Photo Courtesy of Lesley Kinzel

Seven years ago, I found myself at the base of a mountain in New Hampshire. A group of us were going on a moderate hike ― me, my then-spouse, my father, and some family friends. The hike would end at the top of the mountain, where we would be rewarded with a gorgeous view and a picnic lunch. It was a hike that said family friends had done many times. Aside from myself and my ex, everyone here was over 60.

We walked through lush woods along a gently sloping trail that grew steeper. Did I mention that I have asthma? I do, and while this was part of the reason for my anxiety about this hike, it wasn’t the core of it.

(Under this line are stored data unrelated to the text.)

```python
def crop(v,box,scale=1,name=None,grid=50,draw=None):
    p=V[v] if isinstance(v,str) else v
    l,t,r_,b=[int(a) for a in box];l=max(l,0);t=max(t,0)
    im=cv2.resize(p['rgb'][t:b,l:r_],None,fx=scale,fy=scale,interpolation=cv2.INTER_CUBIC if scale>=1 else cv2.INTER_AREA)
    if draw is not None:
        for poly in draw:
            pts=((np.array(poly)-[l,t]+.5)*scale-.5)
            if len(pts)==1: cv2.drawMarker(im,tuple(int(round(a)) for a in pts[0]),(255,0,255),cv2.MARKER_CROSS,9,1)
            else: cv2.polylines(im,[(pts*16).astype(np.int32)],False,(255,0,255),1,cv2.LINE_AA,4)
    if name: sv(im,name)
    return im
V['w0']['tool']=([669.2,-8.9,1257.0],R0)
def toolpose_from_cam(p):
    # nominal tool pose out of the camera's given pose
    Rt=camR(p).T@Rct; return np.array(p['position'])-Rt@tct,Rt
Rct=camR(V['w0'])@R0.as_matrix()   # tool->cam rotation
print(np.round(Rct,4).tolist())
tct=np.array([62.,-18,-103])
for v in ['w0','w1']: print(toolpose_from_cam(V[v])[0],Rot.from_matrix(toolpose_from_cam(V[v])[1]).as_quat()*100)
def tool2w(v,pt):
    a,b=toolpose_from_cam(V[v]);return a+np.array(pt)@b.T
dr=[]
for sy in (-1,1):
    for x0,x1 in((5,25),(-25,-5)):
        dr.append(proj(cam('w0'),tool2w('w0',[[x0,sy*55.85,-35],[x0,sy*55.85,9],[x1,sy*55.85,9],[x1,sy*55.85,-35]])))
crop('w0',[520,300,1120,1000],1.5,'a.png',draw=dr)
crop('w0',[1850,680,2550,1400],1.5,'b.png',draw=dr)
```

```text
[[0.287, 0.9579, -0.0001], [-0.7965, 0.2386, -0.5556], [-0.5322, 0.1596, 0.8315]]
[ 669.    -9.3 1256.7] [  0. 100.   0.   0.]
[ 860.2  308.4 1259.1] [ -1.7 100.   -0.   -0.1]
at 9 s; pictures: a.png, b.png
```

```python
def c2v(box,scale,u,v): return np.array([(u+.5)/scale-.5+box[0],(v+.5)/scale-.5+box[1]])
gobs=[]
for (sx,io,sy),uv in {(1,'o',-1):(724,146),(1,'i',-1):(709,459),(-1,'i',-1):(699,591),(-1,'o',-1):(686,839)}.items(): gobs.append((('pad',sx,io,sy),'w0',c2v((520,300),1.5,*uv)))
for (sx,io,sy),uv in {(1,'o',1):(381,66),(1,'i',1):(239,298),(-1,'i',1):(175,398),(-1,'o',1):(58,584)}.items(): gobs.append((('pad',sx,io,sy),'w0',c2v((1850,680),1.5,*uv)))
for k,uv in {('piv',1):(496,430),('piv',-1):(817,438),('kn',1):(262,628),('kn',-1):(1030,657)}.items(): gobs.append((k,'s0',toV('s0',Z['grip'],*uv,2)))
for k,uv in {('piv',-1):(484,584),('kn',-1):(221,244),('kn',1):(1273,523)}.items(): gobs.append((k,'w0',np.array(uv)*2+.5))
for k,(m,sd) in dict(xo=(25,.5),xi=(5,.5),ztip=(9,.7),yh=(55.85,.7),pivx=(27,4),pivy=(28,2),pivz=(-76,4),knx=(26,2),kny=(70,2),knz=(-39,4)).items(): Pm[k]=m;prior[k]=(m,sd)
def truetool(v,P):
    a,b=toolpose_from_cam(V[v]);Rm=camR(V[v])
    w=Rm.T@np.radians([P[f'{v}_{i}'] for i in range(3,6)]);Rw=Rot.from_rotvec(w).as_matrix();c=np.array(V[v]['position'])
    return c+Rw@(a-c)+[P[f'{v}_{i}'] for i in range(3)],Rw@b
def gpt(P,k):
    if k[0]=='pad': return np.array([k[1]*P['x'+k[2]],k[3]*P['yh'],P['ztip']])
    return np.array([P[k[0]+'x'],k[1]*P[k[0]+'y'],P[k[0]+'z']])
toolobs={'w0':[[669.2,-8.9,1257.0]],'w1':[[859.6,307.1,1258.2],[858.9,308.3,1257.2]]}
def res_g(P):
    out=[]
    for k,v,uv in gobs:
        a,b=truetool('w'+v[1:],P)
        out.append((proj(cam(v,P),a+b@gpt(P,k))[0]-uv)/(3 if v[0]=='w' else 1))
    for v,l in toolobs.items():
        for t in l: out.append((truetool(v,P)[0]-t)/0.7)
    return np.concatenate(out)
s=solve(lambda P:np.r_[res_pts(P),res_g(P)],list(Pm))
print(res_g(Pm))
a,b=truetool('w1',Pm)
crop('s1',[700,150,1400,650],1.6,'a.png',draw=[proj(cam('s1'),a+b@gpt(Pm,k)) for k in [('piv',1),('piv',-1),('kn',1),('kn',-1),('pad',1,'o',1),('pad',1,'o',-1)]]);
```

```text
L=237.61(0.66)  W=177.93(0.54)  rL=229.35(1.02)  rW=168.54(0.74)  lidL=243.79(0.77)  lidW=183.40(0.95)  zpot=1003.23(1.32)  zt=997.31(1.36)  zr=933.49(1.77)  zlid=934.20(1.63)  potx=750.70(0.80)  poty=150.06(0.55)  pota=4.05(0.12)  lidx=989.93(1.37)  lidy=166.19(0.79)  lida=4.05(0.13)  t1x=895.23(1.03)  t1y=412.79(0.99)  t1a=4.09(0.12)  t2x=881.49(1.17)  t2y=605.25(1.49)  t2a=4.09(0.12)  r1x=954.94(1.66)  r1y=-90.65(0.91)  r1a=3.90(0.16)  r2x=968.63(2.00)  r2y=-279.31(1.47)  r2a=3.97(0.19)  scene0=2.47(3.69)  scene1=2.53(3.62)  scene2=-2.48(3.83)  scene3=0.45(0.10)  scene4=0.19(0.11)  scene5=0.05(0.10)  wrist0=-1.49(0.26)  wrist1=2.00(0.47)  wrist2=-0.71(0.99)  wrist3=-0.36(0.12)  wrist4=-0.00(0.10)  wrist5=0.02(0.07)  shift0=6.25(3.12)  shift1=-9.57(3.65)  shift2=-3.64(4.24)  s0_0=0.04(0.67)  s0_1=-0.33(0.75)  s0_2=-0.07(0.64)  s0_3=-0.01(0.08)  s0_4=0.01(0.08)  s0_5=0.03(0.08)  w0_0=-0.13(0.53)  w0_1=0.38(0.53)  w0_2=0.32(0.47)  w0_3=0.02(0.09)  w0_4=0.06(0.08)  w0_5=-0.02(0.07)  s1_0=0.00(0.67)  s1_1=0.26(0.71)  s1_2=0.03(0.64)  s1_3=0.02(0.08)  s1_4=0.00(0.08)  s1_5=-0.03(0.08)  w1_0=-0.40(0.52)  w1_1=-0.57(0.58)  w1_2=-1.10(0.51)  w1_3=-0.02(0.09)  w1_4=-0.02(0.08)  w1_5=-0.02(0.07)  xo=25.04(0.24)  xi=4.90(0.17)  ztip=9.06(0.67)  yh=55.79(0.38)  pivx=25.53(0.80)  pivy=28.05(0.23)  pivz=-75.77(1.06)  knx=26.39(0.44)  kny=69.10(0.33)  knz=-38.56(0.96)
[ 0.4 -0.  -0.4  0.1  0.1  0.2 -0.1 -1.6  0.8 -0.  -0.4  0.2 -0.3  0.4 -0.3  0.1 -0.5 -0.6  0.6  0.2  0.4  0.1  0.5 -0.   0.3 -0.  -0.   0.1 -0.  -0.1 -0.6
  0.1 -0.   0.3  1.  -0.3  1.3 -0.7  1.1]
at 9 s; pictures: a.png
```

Although I exercised regularly, I just wasn’t “good” at inclines. I got winded quickly. Oddly, I didn’t blame the asthma for this. I blamed myself. I blamed my fat body.

I’d spent weeks before this particular trip amending my usual gym routine to include ever-increasing inclines on the treadmill, trying to build my stamina for the climb. It didn’t matter. Twenty minutes into the hike, I was badly wheezing.

I lagged behind the group. Eventually, one of the family friends fell back and paused with me. He put a hand on my shoulder, looked me in the eyes, and quietly asked how I was doing. I didn’t answer. His kindness and subtlety almost made me sob, as if everyone in the group and, for that matter, every person passing us on the heavily trafficked trail, wasn’t aware that I just couldn’t do this.

As we turned back, I used my rescue inhaler, as I was doing five or six times a day. It was my only asthma medication at the time. I was relieved, but also miserable, because I had failed to do something that people decades older than me seemed to do without a problem.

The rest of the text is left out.